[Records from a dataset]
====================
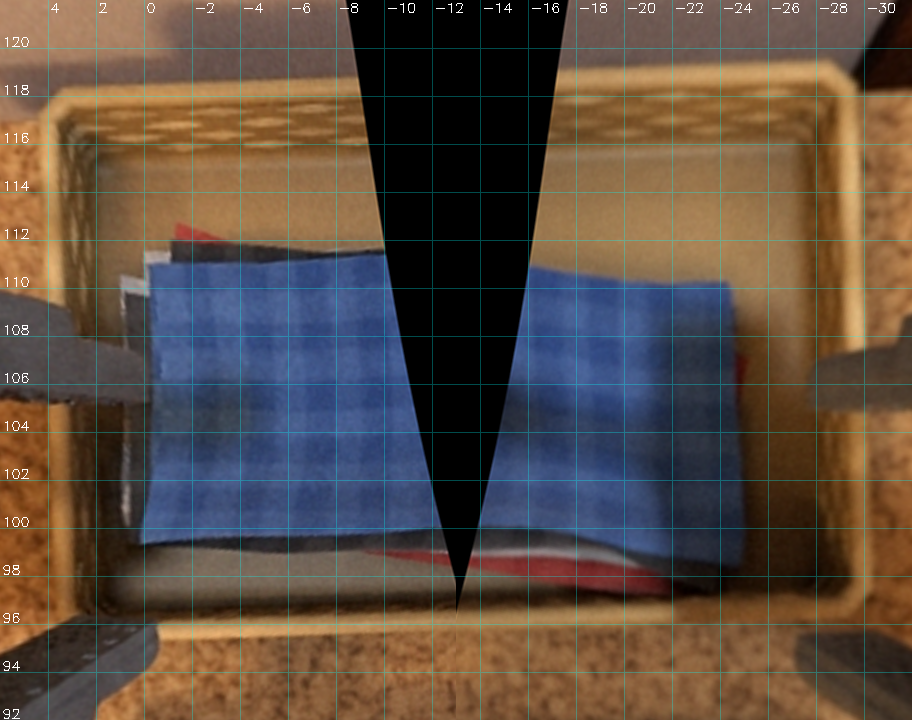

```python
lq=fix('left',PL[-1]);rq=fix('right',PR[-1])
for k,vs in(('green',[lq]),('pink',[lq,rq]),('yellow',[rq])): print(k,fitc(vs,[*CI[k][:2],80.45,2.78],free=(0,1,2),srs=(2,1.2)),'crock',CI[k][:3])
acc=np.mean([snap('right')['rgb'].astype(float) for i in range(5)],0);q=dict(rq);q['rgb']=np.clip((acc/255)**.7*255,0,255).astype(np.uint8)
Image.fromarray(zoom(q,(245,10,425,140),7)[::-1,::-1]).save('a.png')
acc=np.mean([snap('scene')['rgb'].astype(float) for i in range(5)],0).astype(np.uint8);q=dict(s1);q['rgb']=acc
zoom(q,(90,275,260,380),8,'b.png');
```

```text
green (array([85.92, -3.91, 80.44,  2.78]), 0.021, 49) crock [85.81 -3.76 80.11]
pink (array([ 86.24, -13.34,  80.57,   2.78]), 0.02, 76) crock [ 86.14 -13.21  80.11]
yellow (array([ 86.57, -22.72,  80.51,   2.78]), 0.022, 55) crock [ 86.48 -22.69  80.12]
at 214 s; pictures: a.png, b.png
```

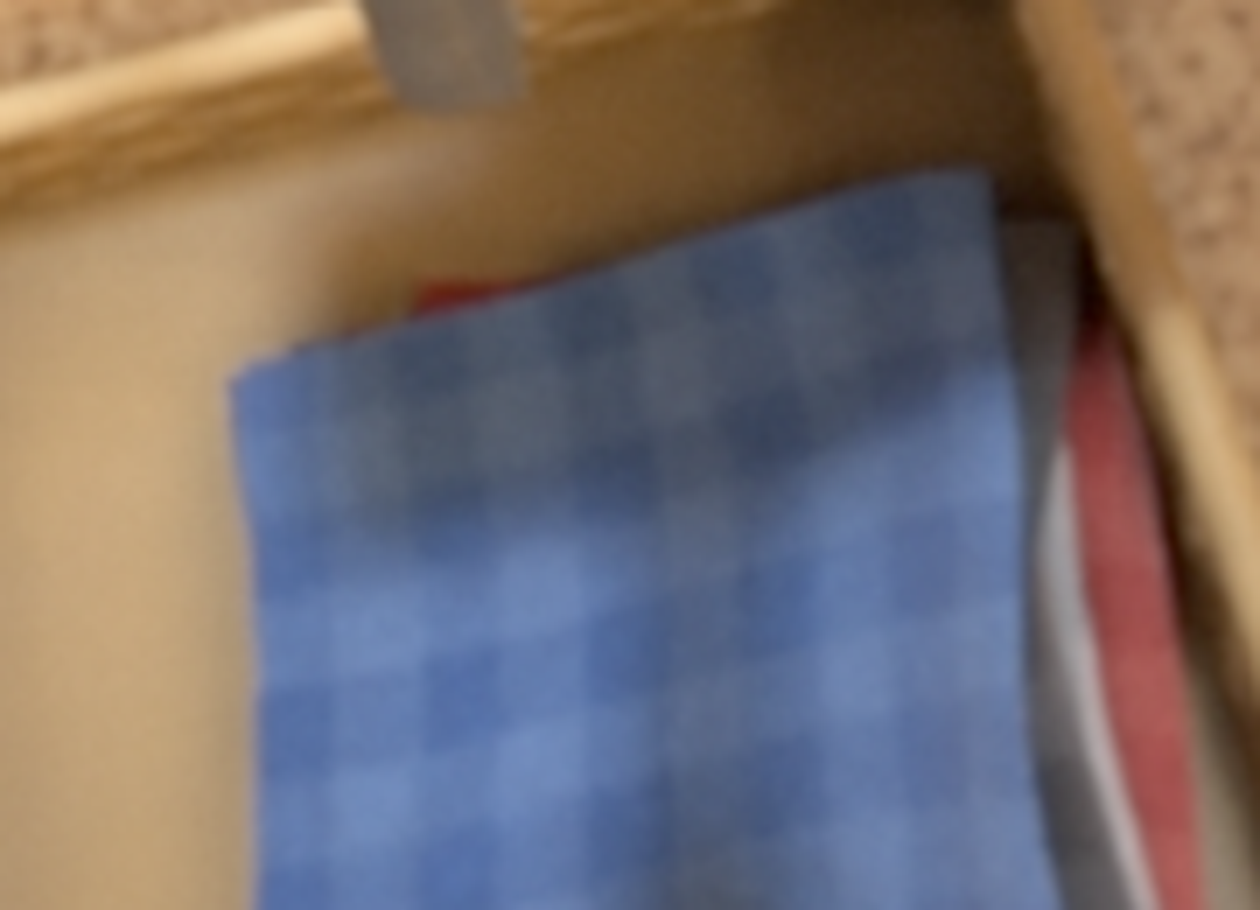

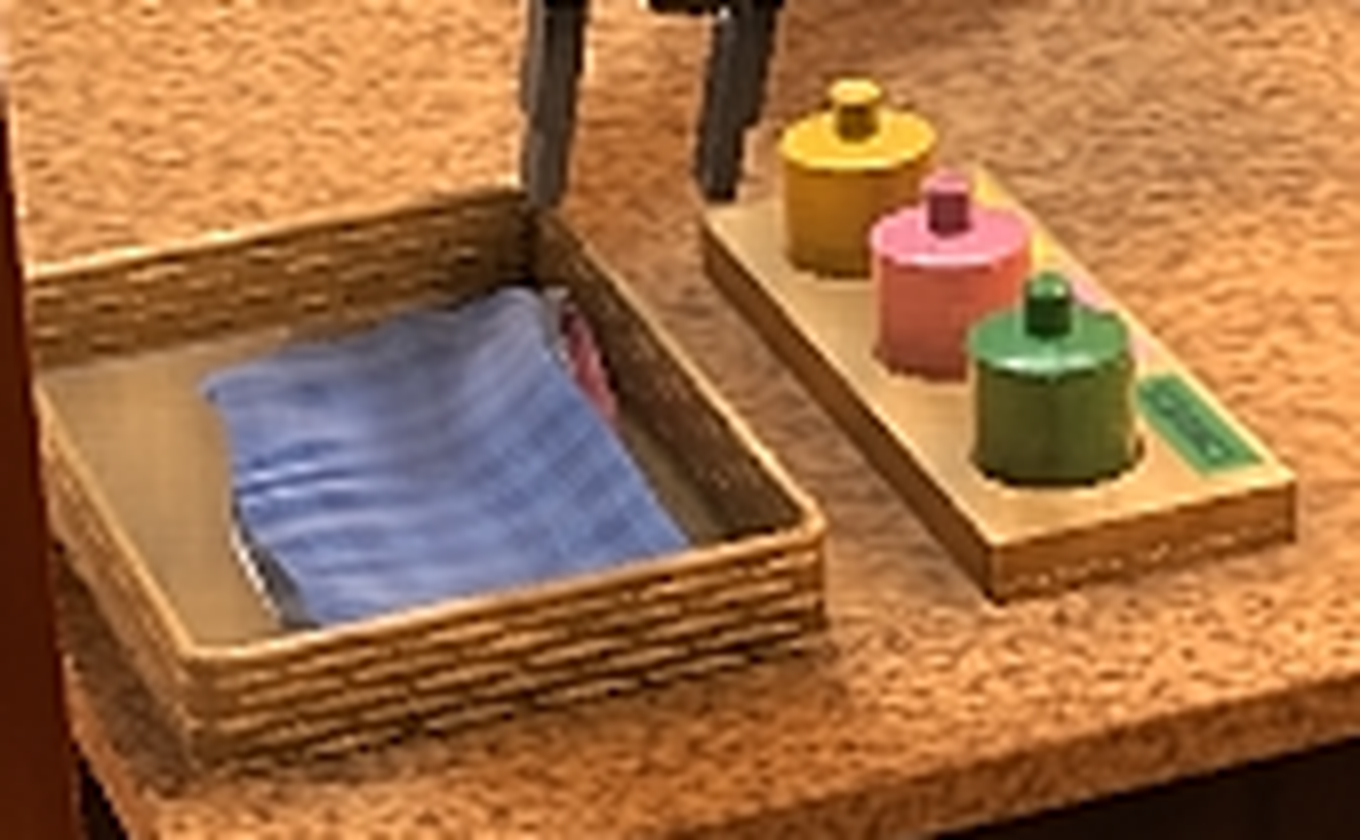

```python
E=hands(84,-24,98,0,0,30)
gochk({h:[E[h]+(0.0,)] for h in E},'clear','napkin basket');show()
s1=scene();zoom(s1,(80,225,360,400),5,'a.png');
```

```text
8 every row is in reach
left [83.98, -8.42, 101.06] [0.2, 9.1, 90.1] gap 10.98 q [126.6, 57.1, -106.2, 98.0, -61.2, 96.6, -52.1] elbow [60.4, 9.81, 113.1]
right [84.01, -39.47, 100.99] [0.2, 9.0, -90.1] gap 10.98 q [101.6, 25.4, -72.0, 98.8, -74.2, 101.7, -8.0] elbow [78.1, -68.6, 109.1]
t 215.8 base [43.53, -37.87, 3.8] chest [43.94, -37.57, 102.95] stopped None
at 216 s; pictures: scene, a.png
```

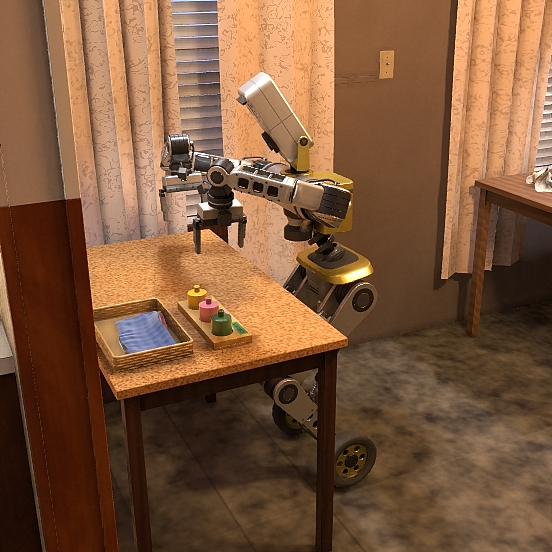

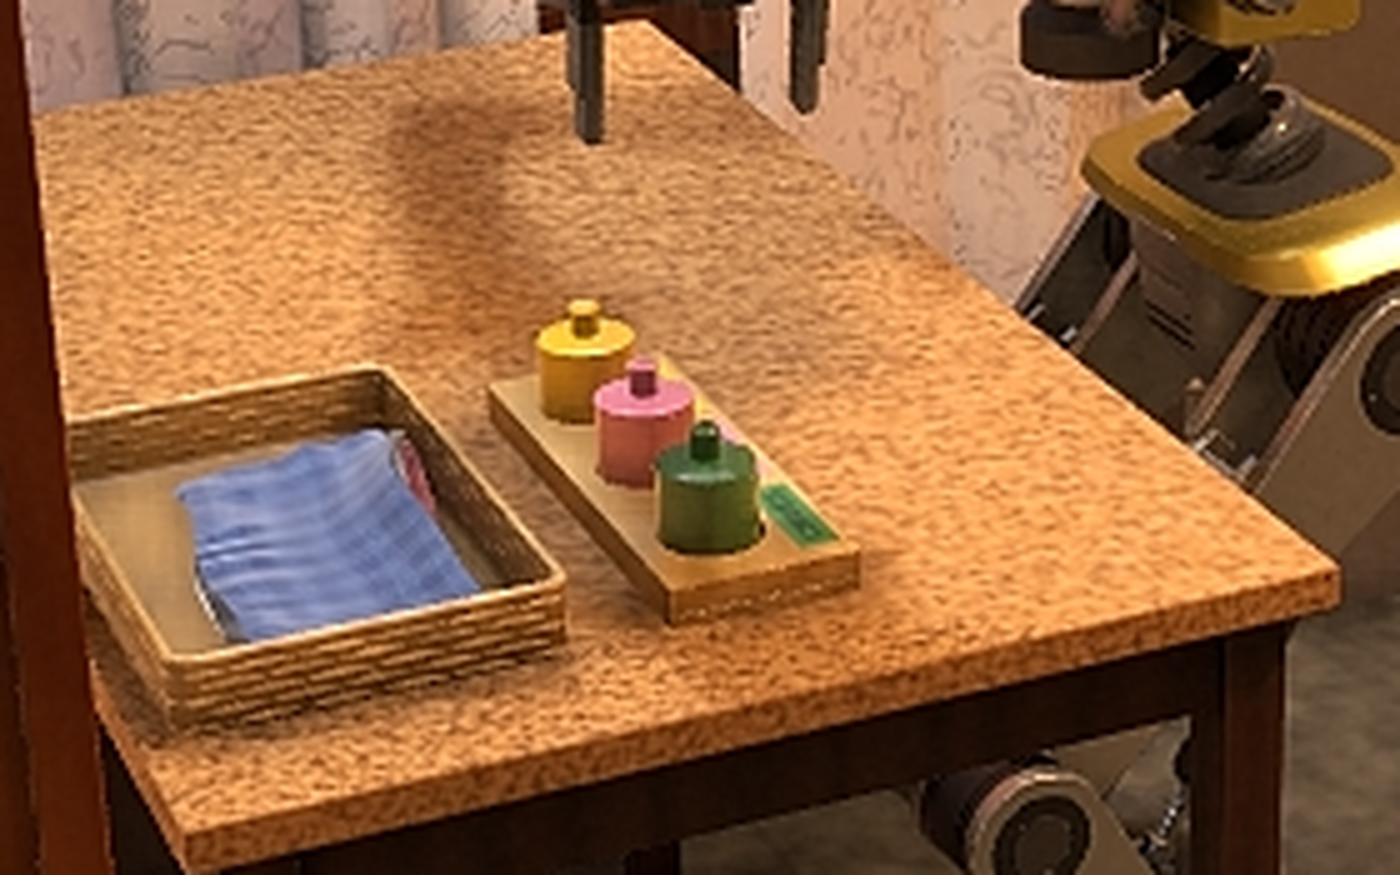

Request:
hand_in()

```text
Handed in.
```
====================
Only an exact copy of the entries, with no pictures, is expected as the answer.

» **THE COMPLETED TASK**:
```python
lq=fix('left',PL[-1]);rq=fix('right',PR[-1])
for k,vs in(('green',[lq]),('pink',[lq,rq]),('yellow',[rq])): print(k,fitc(vs,[*CI[k][:2],80.45,2.78],free=(0,1,2),srs=(2,1.2)),'crock',CI[k][:3])
acc=np.mean([snap('right')['rgb'].astype(float) for i in range(5)],0);q=dict(rq);q['rgb']=np.clip((acc/255)**.7*255,0,255).astype(np.uint8)
Image.fromarray(zoom(q,(245,10,425,140),7)[::-1,::-1]).save('a.png')
acc=np.mean([snap('scene')['rgb'].astype(float) for i in range(5)],0).astype(np.uint8);q=dict(s1);q['rgb']=acc
zoom(q,(90,275,260,380),8,'b.png');
```

```text
green (array([85.92, -3.91, 80.44,  2.78]), 0.021, 49) crock [85.81 -3.76 80.11]
pink (array([ 86.24, -13.34,  80.57,   2.78]), 0.02, 76) crock [ 86.14 -13.21  80.11]
yellow (array([ 86.57, -22.72,  80.51,   2.78]), 0.022, 55) crock [ 86.48 -22.69  80.12]
at 214 s; pictures: a.png, b.png
```



```python
E=hands(84,-24,98,0,0,30)
gochk({h:[E[h]+(0.0,)] for h in E},'clear','napkin basket');show()
s1=scene();zoom(s1,(80,225,360,400),5,'a.png');
```

```text
8 every row is in reach
left [83.98, -8.42, 101.06] [0.2, 9.1, 90.1] gap 10.98 q [126.6, 57.1, -106.2, 98.0, -61.2, 96.6, -52.1] elbow [60.4, 9.81, 113.1]
right [84.01, -39.47, 100.99] [0.2, 9.0, -90.1] gap 10.98 q [101.6, 25.4, -72.0, 98.8, -74.2, 101.7, -8.0] elbow [78.1, -68.6, 109.1]
t 215.8 base [43.53, -37.87, 3.8] chest [43.94, -37.57, 102.95] stopped None
at 216 s; pictures: scene, a.png
```



Request:
hand_in()

```text
Handed in.
```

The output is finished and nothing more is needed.